SENTIENT TIMES Dec/Jan 2002

The Emperor is Naked

By Don Kyhote

There is much to be mined in fairy tales. Fairy tales are about things that never happened but are always with us. A truth we are reluctant to acknowledge can be insinuated into the mind by the account of an event that never happened. Hans Christian Anderson’s The Emperor’s New Clothes tells just a story. His emperor is a fiction, unnamed and unplaced in time, but he is also all of us at all times—and no fiction.

The swindlers who fleeced the Emperor in Anderson’s tale created a neat logical trap. The exorbitantly priced and nonexistent clothes they tailored had the wonderful quality, they said, of being invisible to anyone who was “hopelessly stupid or unfit for his office.” Given the Emperor’s acceptance of this criterion of reality, his loyal subjects were psycho-logically bound to see the invisible.

The virtual taboo against discussing the basic assumptions of our current national-istic thinking seems to me to indicate that we have become psychologically bound to clothes that only those defining themselves as patriots can see. If you can’t see the glorious vestments you are “unpatriotic and unfit to be one of us.”

“You are either one of us or one of them—one of the good or one of the evil.” Such pristine clarity from such a simple-minded delusion.

Every generation brings new swindlers (many of them, curiously, self-deceived) and more new clothes for credulous emperors. At any point in time a sizable wardrobe of such clothes is being paraded in the marketplace of ideas. There are far too few children, too few iconoclasts (to use another image), to keep up with the busy loom of the weavers of invisible cloth.

In Anderson’s story the child’s outcry leads to a rapid erosion of faith among the spectators: truth strips the Emperor naked. Unhappily, in real life, majority opinion frequently overwhelms perception.
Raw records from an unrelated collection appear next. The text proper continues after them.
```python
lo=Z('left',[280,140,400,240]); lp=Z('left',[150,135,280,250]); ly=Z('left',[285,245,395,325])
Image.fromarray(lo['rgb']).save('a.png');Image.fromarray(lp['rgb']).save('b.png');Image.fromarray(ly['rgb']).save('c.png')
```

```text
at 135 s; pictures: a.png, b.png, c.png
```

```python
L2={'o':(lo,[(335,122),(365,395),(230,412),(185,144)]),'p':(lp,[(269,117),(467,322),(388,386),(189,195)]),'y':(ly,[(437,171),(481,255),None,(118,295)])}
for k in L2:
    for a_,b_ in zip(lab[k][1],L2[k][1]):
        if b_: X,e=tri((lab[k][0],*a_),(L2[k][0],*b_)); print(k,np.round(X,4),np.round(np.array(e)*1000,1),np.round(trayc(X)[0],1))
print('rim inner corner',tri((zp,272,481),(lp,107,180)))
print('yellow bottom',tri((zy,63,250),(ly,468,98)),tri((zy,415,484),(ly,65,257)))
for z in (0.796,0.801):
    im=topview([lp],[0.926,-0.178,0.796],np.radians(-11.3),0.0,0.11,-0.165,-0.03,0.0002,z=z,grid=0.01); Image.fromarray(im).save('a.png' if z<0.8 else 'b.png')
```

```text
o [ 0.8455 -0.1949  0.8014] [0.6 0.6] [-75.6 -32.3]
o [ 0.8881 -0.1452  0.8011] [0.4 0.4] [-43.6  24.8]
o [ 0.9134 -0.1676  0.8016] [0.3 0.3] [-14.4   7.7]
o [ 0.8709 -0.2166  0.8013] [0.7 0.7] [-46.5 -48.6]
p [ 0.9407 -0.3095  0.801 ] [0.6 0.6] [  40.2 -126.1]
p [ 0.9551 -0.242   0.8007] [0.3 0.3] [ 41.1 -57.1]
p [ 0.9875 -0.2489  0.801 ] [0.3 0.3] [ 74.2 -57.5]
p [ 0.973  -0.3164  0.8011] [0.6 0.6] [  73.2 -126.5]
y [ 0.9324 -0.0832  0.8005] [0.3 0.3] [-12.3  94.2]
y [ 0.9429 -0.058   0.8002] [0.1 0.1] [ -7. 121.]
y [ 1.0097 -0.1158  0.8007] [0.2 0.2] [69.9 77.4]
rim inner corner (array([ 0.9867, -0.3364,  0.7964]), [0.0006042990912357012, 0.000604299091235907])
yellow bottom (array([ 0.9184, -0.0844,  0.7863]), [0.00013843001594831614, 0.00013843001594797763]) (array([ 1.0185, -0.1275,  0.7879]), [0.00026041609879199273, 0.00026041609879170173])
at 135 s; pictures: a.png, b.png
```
Some of the experiments carried out by social psychologist Solomon Asch show us just how difficult the communication task is that we have before us. Asch asked a small group of college men to identify the longest of several lines drawn on paper. Unbeknownst to one of them, all the others had been instructed to agree on a preposterously wrong answer. Choices were announced in open meeting. As the responses forced the “odd man out” to become aware of his position, he not infrequently gave way to the majority and expressed his agreement with them. It does not take an Inquisition or a national disaster to make heresy painful. (“Heresy” comes from a Greek word meaning, “to choose for oneself.”) Out of the 123 men subjected to this ordeal, 37 percent conformed. I suspect the results would be even more shocking today if Asch were to repeat his experiment after decades of a mass media managing conformity.

We don’t need Asch’s experiments to tell us that all too often in real life Anderson’s child would be forced to yield to “adult” opinion.

A cowed opposition in the U.S. and worldwide is not a sign of solidarity, it is a dangerous sign of grave concern that we are becoming psychologically bound to conforming to the powerful no matter how preposterous its position. Watching the Congress respond to one hollow platitude and cliché after another from Mr. Bush was an eerie reminder of those German politicians (both supporters and terrified opponents) rising to the vitriol of Adolph Hitler a half a century ago.

It is one thing to rally around our flag and country and the ideals for which they stand and quite another to give a blank check to a nakedly bankrupt administration. Those in charge of our country are disconnected from the needs of the American people and isolate us from the community of nations. They have removed us from being a rational participant in a global discourse of sane moral reasoning.

Representative Barbara Lee showed the courage of Thoreau’s “majority of one” in the face of nearly unanimous error by crying out for reason. There are many naked emperors parading the streets of public communications, and we need a few people who have the confidence of Anderson’s child in their own senses and judgment.

Now more than ever this country needs a loyal opposition—to unite behind what needs to be done and stand against what should not be done. It is our duty, as patriotic Americans, to be heretics pointing out the naked emperors of our time. It is our right, nay our responsibility, as long as we pretend to be living in a free, democratic society, to vigorously and openly challenge what is being portrayed to be, “in the national interests.” To deny that right threatens the very strength of our system—its commitment to unfettered thought and expression.

The right to dissent is the strength of our country not its weakness. Weakness is in the position that can’t defend itself against sane rational discourse. Mandating a patriotism that requires unity behind naked emperors is not a mark of confident and secure leadership. It is a sign of the fear of exposure that no amount of invisible cloth can hide.

Don Kyote, an educator, supporter of those who speak truth to power, and environmental activist, has been confronting the status quo for his entire professional career.